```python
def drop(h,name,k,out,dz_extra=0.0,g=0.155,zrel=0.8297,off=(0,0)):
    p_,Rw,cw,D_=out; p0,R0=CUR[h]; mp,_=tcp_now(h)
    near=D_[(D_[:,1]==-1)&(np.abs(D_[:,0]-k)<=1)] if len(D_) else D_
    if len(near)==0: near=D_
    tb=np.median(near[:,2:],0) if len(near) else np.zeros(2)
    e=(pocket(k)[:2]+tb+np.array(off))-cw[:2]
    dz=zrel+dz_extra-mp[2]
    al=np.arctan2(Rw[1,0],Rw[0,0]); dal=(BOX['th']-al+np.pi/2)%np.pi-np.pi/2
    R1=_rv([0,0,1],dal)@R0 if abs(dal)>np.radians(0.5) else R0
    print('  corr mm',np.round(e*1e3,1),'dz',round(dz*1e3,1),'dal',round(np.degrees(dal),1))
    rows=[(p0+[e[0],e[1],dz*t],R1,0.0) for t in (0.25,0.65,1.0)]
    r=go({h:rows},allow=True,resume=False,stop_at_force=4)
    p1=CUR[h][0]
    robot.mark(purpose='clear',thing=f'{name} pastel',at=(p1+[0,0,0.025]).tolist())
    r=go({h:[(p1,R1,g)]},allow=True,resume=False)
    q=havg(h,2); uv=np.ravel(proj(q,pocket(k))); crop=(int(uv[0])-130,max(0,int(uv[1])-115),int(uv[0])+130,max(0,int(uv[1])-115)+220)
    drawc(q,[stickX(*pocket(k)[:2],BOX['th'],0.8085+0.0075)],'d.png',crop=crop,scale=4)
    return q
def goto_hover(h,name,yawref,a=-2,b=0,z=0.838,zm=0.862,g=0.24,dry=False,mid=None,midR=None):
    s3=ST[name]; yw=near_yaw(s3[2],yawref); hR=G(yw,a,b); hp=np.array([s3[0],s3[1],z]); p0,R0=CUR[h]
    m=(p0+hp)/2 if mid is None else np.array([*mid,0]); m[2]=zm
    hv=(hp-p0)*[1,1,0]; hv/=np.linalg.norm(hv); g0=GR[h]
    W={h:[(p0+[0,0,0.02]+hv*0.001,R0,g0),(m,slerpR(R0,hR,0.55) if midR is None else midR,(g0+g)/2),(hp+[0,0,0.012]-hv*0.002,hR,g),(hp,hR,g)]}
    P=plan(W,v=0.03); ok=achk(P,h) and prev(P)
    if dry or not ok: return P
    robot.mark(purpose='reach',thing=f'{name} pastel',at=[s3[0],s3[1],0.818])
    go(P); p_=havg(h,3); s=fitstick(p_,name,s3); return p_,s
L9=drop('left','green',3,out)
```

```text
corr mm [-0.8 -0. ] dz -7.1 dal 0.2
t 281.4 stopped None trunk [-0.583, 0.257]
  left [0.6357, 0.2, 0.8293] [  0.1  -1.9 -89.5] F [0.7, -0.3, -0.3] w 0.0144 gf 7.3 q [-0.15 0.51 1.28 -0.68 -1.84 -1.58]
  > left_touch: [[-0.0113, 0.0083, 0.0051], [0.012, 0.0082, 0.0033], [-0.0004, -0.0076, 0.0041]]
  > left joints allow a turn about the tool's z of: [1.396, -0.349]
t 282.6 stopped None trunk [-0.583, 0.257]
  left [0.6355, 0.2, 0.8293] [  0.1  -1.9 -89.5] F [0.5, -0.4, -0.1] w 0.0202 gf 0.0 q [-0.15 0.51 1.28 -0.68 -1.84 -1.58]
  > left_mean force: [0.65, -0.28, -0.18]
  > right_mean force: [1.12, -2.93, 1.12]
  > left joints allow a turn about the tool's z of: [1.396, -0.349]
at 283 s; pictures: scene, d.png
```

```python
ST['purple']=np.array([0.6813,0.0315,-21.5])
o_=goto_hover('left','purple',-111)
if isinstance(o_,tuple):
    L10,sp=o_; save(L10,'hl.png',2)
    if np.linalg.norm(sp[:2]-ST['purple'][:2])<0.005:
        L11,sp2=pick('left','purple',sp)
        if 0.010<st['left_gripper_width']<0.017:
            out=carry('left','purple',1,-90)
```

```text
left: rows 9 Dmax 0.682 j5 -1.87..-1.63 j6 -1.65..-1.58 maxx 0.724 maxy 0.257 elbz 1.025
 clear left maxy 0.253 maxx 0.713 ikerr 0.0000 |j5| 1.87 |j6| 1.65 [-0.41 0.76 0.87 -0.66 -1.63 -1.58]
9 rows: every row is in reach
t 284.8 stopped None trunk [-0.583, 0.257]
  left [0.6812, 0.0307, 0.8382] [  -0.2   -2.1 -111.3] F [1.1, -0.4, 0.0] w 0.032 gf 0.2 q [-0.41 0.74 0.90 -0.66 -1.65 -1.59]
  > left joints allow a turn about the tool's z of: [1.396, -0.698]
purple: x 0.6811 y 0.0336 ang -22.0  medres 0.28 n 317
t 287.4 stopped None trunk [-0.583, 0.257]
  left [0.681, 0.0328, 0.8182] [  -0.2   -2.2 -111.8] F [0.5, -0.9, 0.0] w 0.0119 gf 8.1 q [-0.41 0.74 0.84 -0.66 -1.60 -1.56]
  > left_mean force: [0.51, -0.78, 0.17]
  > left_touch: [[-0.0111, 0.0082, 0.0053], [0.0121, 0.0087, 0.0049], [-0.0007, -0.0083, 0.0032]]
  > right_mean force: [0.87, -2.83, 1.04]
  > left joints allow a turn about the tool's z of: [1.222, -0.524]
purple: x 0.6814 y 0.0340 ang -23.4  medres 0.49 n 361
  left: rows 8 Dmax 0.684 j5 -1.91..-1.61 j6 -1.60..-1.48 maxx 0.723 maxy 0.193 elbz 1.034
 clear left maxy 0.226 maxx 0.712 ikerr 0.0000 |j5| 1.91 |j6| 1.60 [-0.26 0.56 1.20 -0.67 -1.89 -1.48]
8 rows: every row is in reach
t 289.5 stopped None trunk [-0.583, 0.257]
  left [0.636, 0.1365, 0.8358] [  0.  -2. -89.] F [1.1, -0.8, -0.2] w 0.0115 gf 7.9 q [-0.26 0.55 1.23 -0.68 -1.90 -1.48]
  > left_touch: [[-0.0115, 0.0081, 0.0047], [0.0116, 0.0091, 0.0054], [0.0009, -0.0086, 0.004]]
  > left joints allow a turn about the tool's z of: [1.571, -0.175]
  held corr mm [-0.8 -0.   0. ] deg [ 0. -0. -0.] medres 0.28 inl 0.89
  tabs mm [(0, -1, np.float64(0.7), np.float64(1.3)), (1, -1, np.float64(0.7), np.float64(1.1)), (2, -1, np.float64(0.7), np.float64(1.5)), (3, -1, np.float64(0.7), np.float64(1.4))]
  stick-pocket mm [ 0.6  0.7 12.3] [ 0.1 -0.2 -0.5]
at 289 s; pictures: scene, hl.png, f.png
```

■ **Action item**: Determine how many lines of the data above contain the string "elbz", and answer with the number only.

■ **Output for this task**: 2